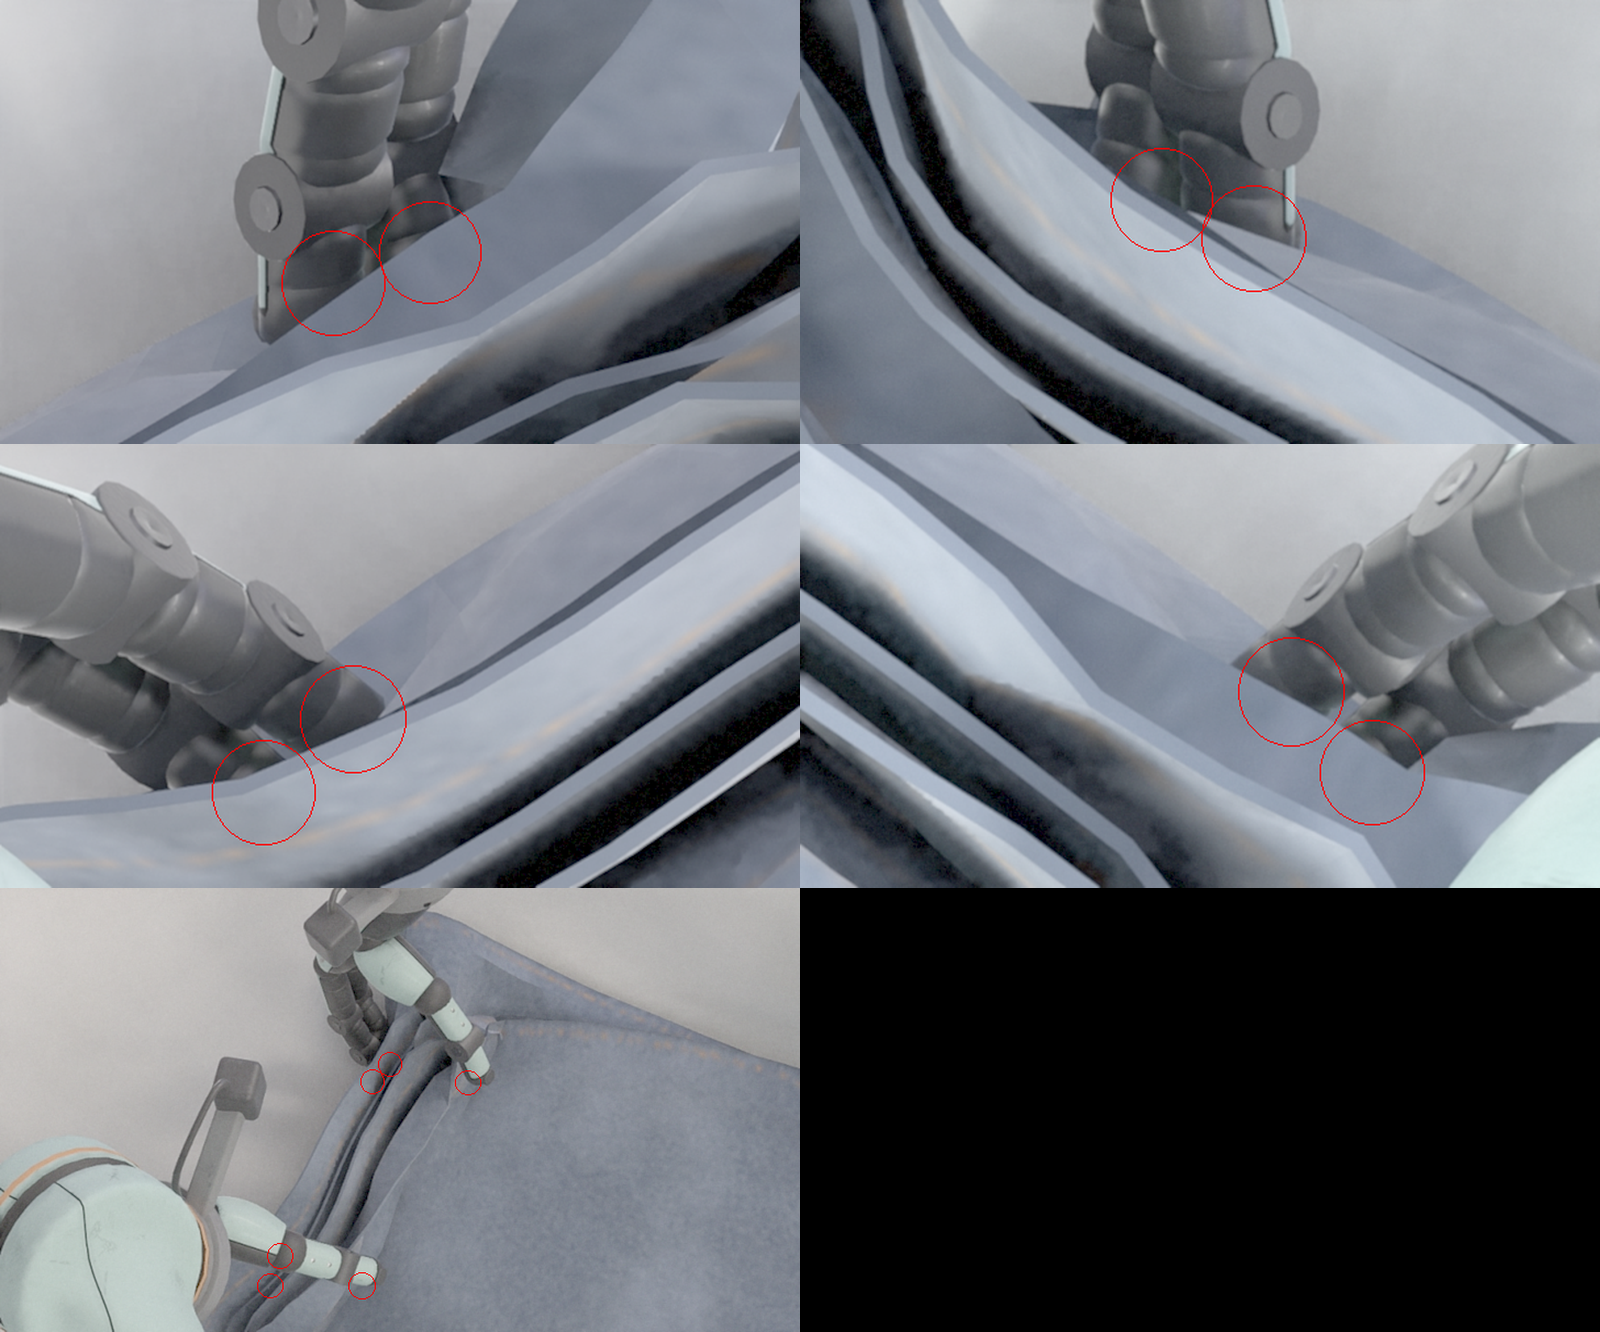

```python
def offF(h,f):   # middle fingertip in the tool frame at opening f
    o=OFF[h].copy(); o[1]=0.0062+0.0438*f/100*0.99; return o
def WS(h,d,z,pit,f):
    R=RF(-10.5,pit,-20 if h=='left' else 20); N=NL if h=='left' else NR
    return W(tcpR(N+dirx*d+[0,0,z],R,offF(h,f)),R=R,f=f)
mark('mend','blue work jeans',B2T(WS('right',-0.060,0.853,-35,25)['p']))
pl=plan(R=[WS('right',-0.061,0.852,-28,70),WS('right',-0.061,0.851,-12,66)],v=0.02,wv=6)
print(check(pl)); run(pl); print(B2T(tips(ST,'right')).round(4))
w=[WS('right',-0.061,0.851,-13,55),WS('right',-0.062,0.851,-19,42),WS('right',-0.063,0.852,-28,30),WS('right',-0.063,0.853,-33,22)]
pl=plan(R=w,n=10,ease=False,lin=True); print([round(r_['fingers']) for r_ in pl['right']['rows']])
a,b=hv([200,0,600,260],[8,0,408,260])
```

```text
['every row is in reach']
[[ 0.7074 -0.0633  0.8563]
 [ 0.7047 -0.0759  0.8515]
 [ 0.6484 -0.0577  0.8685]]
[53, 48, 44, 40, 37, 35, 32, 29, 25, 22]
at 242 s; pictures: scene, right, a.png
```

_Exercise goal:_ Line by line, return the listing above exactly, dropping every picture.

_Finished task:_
```python
def offF(h,f):   # middle fingertip in the tool frame at opening f
    o=OFF[h].copy(); o[1]=0.0062+0.0438*f/100*0.99; return o
def WS(h,d,z,pit,f):
    R=RF(-10.5,pit,-20 if h=='left' else 20); N=NL if h=='left' else NR
    return W(tcpR(N+dirx*d+[0,0,z],R,offF(h,f)),R=R,f=f)
mark('mend','blue work jeans',B2T(WS('right',-0.060,0.853,-35,25)['p']))
pl=plan(R=[WS('right',-0.061,0.852,-28,70),WS('right',-0.061,0.851,-12,66)],v=0.02,wv=6)
print(check(pl)); run(pl); print(B2T(tips(ST,'right')).round(4))
w=[WS('right',-0.061,0.851,-13,55),WS('right',-0.062,0.851,-19,42),WS('right',-0.063,0.852,-28,30),WS('right',-0.063,0.853,-33,22)]
pl=plan(R=w,n=10,ease=False,lin=True); print([round(r_['fingers']) for r_ in pl['right']['rows']])
a,b=hv([200,0,600,260],[8,0,408,260])
```

```text
['every row is in reach']
[[ 0.7074 -0.0633  0.8563]
 [ 0.7047 -0.0759  0.8515]
 [ 0.6484 -0.0577  0.8685]]
[53, 48, 44, 40, 37, 35, 32, 29, 25, 22]
at 242 s; pictures: scene, right, a.png
```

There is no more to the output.